Controlling your comfort zones
By Tom Phelan - ReminderNews
Featured Article - posted Thu., Oct. 25, 2012
Not awfully long ago, if someone said the word “thermostat,” your mind's eye would envision a round device on a wall with a small moveable dial in the center. Such devices still exist. They were and are still functionally reliable. But chances are you might still see them only in a private home where someone never found the motivation to seek out a replacement. It worked, so they left it alone.
With energy costs challenging household budgets, and the unbridled advances of technology, things have gotten very different. Chances are that if you are living in a home with one of those now-antiquated devices, in only a year you might break even on the cost of replacing it with something more appropriate. And even if you at some point had moved on from the round, mercury-triggered thermostat, whatever unit controls your indoor environment might not be suitable for your home now, nor the way your family functions today.
What is appropriate? Simply stated, it is whatever adjusts to the use of your home and your family's needs. There are many variables to consider.
How large your home is, the number and size of the rooms, the number of levels you live in are all general configuration concerns. If a qualified HVAC company has installed your heating and cooling system, it is most likely configured with all these considerations in mind. Your home might also have multiple zones defined to the system, so energy is not consumed by conditioning unoccupied areas. Each zone would be thermostatically controlled.
What is your family size and composition, when are they in the home, and where are they in the home? Think about how your family has changed. If you and your spouse are "empty nesters," some parts of your home may get infrequent use. Controlling the waste of energy in those areas might be possible simply by changing the thermostat.
Conversely, separate or activity-specific rooms that are not included in your central heating system may need a separate plan. Such rooms are sometimes served by space heaters or isolated baseboard heaters, which are often electric. Think about the days and times these are in use, and swap out manual controls for something that meets these needs.
You need to understand your heating and cooling system's attributes when looking for a thermostat to replace the current one. Determine what type of heat you have. Is yours an oil-fired furnace or boiler, or natural gas? Do you have a single- or multi-stage unit? Perhaps your system employs a heat pump. Does one system heat the home as well as cool it? Some information is available right on the equipment, and you may have some documentation that will help. You may have to contact your heating system maintenance company to find out what you need to know.
Some thermostats will only control heating, while others can regulate the cooling system as well. Electric heat generally needs a separate thermostat, but these also offer programming functionality.

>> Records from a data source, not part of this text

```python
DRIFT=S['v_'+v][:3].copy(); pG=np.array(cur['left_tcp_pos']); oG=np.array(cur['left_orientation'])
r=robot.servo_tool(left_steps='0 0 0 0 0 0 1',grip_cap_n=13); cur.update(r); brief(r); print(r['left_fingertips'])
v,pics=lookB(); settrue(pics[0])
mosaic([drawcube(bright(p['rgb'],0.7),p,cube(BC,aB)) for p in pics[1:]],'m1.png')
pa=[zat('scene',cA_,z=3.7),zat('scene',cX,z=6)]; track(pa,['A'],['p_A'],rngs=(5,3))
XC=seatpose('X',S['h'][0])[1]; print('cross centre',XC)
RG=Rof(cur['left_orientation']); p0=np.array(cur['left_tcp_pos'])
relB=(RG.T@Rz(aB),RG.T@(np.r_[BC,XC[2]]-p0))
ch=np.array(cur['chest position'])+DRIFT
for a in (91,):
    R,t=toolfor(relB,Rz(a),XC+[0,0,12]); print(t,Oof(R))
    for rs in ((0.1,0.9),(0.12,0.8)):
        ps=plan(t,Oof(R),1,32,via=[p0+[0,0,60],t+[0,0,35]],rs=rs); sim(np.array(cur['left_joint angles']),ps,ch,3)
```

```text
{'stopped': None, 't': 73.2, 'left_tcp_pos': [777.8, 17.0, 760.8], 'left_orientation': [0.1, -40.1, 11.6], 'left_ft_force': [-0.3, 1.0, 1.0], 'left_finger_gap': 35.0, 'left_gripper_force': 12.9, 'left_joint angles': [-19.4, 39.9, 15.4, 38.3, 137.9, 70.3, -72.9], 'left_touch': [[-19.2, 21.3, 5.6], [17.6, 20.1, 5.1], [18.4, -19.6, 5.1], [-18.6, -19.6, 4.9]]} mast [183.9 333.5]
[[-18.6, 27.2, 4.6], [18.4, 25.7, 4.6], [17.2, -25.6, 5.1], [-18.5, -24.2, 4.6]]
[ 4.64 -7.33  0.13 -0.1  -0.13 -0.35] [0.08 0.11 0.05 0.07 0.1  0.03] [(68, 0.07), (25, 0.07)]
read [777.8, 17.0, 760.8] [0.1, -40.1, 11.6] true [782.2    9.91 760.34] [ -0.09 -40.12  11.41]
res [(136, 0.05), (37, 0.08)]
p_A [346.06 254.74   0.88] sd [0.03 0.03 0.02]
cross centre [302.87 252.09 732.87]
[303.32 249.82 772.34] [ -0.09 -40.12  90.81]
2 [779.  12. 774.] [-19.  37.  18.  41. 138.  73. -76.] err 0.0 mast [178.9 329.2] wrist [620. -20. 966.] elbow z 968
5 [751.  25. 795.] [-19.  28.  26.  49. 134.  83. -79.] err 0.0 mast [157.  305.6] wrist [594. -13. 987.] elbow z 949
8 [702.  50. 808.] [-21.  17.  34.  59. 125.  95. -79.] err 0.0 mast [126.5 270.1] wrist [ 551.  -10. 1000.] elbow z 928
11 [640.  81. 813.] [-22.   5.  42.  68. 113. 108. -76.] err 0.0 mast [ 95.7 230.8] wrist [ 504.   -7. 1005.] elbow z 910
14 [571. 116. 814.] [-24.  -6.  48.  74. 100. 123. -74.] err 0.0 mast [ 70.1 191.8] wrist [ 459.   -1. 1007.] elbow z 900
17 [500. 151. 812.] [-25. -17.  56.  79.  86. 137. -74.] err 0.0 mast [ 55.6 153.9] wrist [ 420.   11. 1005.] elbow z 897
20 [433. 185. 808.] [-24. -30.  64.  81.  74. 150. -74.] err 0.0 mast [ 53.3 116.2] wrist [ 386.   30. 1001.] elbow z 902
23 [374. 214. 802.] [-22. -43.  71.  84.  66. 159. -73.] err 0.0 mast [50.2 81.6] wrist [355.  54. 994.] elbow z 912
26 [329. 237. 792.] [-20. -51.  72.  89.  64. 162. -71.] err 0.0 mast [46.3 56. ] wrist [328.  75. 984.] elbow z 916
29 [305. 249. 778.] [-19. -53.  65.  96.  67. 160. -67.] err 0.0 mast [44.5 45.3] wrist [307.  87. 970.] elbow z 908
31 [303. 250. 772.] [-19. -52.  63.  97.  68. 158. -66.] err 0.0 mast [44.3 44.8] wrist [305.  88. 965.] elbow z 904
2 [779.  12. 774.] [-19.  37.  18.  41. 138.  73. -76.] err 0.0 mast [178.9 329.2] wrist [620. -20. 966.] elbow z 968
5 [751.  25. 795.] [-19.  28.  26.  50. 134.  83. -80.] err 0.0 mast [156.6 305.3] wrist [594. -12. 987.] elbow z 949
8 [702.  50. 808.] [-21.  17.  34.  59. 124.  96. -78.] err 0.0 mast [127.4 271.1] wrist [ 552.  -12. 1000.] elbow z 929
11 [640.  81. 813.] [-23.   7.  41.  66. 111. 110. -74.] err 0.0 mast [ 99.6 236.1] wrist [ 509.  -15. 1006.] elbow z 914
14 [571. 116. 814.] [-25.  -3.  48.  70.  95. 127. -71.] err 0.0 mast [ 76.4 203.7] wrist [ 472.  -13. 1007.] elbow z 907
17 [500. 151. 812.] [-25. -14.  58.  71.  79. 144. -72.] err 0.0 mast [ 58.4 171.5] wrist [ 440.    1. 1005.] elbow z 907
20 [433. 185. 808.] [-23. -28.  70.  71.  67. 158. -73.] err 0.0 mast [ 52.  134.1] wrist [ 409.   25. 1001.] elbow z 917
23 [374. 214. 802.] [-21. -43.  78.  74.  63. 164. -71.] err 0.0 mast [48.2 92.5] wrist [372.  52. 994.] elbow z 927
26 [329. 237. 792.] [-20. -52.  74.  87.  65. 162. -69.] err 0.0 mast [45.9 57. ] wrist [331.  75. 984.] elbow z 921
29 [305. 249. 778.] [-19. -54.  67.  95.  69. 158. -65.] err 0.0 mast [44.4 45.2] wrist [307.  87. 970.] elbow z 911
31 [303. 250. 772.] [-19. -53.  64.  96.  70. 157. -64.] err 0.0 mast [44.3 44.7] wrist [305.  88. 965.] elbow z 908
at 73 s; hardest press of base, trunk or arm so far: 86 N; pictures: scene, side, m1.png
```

The options are almost overwhelming, ranging from the very simple to the sublime. The first level of separation is that of programmable units and non-programmable ones. The latter is self-explanatory.
Programmable units are further divided by the number of days that can be controlled separately. A one-week programmable unit (approximate cost $20 - $25) will give you the same temperature settings every day of the week. At the other end of the option scale, a seven-day programmable unit allows you to set temperature changes for different time periods on each day of the week. And 5-2-day and 5-1-1-day units allow separate weekend and weekday temperature changes.
It should not surprise you to learn that high-end thermostats can also be accessed via computers and smart phones. For about $150, a Wi-Fi-capable unit, connected to the system via wires, is available to you remotely, almost wherever you are. High-end units also include features such as automatic changes from heating to cooling, adaptation for vacation time, warnings when the system filter needs changing and more. These units also tend to be compatible with heating and cooling systems as well as heat pumps. Some, but not all, are compatible with electric baseboard.
The good news is that you should not have to call a service man to install one of these units, even if its functionality is complex. Manufacturers such as Honeywell maintain that most of their units can be installed in 15 minutes.